Salford struggled to attract support as there were few local players in the team. In 1881, they almost disbanded but instead merged with the Crescent Football Club. This placed Salford firmly on the rugby map, it was an exciting period and, during the remaining 15 years as members of the Rugby Football Union, seventeen Salford players were selected for Lancashire, three by the North of England and two, Harry Eagles and Tom Kent, for England. Since the 1881 merger, only 62 matches were lost from 263 played in the remaining nine years of the decade.
In 1889, Salford moved their headquarters to the nearby London and North Western Hotel on Cross Lane. Salford switched from their traditional amber, black and scarlet hoops to red jerseys. The club became the first side to win the Lancashire League in 1892–93.
Salford along with Leigh and Wigan, were suspended for professionalism by the Rugby Football Union in 1895, and placed joint bottom of the Lancashire league. With automatic promotion and relegation, they faced dropping down a division, and potential financial ruin. That same year, the leading Lancashire and Yorkshire clubs formed the breakaway Northern Union, Salford initially remained loyal to the Rugby Football Union but in April 1896 Salford held a special meeting to discuss joining the new organisation. Only three members opposed the motion.

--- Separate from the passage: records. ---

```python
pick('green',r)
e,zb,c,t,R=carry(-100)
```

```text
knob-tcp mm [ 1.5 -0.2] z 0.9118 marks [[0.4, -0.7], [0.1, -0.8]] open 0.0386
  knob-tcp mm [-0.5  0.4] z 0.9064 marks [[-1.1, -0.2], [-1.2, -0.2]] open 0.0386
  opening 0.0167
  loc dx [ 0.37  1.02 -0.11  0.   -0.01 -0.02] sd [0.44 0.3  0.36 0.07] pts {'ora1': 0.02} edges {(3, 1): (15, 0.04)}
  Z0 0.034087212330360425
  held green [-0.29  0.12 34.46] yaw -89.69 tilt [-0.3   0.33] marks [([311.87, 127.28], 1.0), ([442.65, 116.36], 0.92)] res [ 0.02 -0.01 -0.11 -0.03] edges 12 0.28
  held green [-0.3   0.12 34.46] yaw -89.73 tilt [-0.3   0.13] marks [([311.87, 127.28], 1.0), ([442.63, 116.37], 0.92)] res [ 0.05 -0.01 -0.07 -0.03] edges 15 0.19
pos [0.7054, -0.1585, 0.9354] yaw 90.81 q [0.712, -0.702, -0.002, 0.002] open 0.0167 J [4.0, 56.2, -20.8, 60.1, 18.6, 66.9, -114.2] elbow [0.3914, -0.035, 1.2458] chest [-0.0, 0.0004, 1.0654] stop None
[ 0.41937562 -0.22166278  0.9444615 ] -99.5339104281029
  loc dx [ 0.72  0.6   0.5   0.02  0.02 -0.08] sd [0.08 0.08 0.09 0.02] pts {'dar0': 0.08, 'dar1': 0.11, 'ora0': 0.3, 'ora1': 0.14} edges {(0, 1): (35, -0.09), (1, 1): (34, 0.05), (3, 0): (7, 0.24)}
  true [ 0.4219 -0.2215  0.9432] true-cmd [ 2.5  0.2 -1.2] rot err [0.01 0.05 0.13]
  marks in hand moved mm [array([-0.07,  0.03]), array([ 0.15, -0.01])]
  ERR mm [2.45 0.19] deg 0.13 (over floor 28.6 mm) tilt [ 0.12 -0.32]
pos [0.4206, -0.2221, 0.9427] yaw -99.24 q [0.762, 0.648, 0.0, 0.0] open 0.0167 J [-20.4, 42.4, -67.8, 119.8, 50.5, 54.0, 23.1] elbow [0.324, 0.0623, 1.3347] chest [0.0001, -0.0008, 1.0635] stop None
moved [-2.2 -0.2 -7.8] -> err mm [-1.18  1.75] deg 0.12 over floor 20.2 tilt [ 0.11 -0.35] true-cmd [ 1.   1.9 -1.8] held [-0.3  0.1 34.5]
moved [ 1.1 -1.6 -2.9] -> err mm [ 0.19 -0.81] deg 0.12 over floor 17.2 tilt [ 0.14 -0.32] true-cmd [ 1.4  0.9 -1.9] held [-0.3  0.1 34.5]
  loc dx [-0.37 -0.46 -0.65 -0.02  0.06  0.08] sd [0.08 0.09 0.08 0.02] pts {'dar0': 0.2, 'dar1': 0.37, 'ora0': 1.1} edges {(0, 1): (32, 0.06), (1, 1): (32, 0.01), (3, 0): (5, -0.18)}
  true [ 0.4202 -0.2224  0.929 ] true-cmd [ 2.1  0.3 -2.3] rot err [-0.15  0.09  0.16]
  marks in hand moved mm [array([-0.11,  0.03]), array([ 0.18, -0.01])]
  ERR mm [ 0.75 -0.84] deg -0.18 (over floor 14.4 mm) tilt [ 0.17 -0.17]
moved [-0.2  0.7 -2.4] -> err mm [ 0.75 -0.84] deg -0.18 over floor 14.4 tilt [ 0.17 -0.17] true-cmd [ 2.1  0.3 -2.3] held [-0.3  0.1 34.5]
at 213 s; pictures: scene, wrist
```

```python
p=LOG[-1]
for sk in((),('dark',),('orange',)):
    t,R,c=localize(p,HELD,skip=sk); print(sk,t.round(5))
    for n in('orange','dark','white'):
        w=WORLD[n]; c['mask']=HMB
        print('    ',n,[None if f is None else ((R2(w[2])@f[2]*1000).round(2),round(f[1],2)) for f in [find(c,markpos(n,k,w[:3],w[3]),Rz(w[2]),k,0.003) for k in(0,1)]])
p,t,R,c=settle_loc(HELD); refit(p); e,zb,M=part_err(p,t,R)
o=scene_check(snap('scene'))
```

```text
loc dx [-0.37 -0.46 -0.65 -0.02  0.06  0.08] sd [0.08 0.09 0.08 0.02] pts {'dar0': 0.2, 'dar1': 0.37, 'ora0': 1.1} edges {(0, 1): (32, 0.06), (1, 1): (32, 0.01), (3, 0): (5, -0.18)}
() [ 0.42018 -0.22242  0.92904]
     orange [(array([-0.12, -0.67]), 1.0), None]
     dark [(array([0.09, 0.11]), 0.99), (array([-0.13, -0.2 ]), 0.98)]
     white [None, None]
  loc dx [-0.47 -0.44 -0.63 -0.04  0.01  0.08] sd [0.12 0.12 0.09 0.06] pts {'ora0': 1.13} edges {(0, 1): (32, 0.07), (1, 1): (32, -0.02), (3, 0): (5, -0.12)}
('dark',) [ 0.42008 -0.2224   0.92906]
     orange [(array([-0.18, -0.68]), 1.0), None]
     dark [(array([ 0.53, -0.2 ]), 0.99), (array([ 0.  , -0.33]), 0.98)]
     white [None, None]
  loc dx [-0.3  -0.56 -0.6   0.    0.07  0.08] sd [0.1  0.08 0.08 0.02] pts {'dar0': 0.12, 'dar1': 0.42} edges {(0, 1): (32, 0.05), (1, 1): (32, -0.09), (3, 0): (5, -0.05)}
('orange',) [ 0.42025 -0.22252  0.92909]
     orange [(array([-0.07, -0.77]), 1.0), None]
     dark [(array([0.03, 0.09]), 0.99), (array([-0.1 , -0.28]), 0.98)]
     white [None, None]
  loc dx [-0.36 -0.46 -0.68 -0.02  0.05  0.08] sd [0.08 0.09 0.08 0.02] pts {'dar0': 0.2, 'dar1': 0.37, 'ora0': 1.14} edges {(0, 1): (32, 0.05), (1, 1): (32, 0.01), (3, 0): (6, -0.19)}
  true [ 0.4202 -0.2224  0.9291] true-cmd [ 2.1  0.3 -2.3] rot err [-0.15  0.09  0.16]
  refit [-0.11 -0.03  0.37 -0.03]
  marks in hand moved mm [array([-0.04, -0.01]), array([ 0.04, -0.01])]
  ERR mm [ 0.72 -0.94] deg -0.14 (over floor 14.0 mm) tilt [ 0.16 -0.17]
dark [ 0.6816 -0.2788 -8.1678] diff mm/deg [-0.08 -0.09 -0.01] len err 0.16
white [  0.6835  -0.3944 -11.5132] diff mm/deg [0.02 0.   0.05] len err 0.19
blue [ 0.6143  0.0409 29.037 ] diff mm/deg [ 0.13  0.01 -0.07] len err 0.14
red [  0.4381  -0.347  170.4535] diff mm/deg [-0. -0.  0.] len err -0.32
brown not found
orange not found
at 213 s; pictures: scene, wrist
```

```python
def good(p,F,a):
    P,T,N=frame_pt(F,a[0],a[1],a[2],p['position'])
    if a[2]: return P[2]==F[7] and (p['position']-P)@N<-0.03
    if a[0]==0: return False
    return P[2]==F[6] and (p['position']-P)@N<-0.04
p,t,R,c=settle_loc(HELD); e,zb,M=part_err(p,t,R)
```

Salford were admitted to the Northern Union on 2 June 1896. Their first competitive Northern Union match was on Saturday, 5 September 1896, with a visit to Widnes. The Reds, competing in the Lancashire Senior Competition, lost 10–0, and only three matches were won in the League that season. Their form improved and they finished third place in 1898–99. In 1900, Salford met old local rivals, Swinton, in the Rugby League Challenge Cup Final at Fallowfield, Manchester. After a keenly fought contest, the result was a 16–8 win for Swinton.

===20th century===
In 1900, Salford received notice to vacate New Barnes as the Manchester Ship Canal Company had purchased the land. Salford agreed a 14-year lease on 5 acre of land belonging to the Willows Estate Company, named after the abundance of willow trees in the area. Salford made their début at the Willows on 21 December 1901, beating Swinton 2–0, the official attendance reaching 16,981. James Lomas became rugby league's first £100 transfer, from Bramley to Salford in 1901.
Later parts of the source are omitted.